Unfortunately, women are more prone to developing diabetes if they are obese than men. With 40% of our female population classified as obese or overweight, the prediction that every second or third woman in South Africa will suffer from diabetes by 2025 is not unrealistic.

What lies at the root of the obesity epidemic?
What lies behind this terrifying and seemingly unstoppable global epidemic?

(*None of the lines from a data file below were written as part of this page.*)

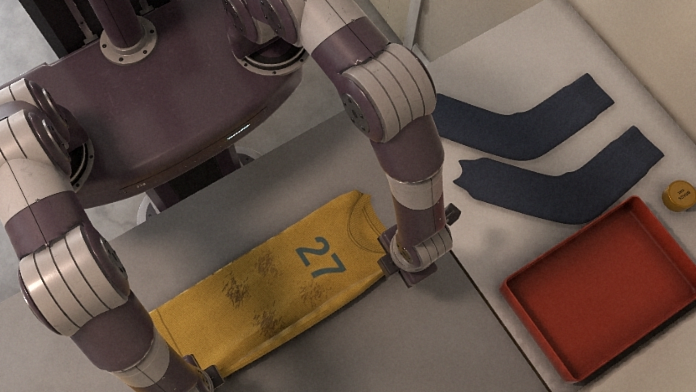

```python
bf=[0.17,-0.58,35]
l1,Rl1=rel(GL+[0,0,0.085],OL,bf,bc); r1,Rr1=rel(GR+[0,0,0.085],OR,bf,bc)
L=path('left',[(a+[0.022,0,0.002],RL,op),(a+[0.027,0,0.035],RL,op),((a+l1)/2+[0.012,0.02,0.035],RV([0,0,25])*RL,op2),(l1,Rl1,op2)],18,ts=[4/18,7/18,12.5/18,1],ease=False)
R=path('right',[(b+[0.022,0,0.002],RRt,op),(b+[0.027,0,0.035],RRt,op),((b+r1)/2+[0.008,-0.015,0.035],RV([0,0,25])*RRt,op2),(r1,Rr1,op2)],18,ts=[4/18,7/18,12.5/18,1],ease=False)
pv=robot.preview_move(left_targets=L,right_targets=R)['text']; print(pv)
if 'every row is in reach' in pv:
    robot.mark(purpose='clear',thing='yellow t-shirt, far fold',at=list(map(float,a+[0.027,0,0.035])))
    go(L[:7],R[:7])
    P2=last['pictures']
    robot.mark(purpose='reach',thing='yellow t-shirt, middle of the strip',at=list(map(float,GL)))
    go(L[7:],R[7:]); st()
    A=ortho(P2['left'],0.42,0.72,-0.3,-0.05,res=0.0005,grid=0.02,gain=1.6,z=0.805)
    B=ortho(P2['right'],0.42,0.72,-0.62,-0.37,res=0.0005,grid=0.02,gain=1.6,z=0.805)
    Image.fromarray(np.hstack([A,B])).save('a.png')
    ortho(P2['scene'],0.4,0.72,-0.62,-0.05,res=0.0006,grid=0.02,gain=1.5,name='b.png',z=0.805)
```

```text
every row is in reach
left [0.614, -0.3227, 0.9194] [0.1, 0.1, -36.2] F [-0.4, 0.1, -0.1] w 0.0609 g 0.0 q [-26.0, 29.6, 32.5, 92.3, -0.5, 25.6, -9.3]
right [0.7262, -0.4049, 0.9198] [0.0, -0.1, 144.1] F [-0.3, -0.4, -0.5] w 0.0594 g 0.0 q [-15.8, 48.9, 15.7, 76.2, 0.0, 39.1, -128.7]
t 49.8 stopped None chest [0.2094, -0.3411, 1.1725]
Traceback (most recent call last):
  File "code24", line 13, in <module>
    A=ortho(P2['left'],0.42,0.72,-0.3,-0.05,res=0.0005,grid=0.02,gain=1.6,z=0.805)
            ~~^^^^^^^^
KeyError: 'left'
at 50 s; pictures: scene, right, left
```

Speakers at the IASO Congress agreed that there are common factors. These include:

  • The unlimited supply of instantly available fast food, which is rich in fat, simple carbohydrates and energy. Such food is referred to as “energy dense” and eating fast foods like hamburgers, hot dogs, or fried chicken with mounds of chips, will pile on the kilograms.
  • The unlimited supply of instantly available sweetened cold drinks. There is practically no place left on earth where you won’t find a fridge stocked with ice-cold cola drinks that are brimming with ‘fast’ energy.
  • The inability of the human body to cope with liquid energy. This means that we are more likely to gain weight from sweetened cold drinks and other sugar-rich beverages than from solid food. It was suggested at the Congress that humans are becoming obese because we are not used to ingesting vast numbers of kilojoules as cold drinks.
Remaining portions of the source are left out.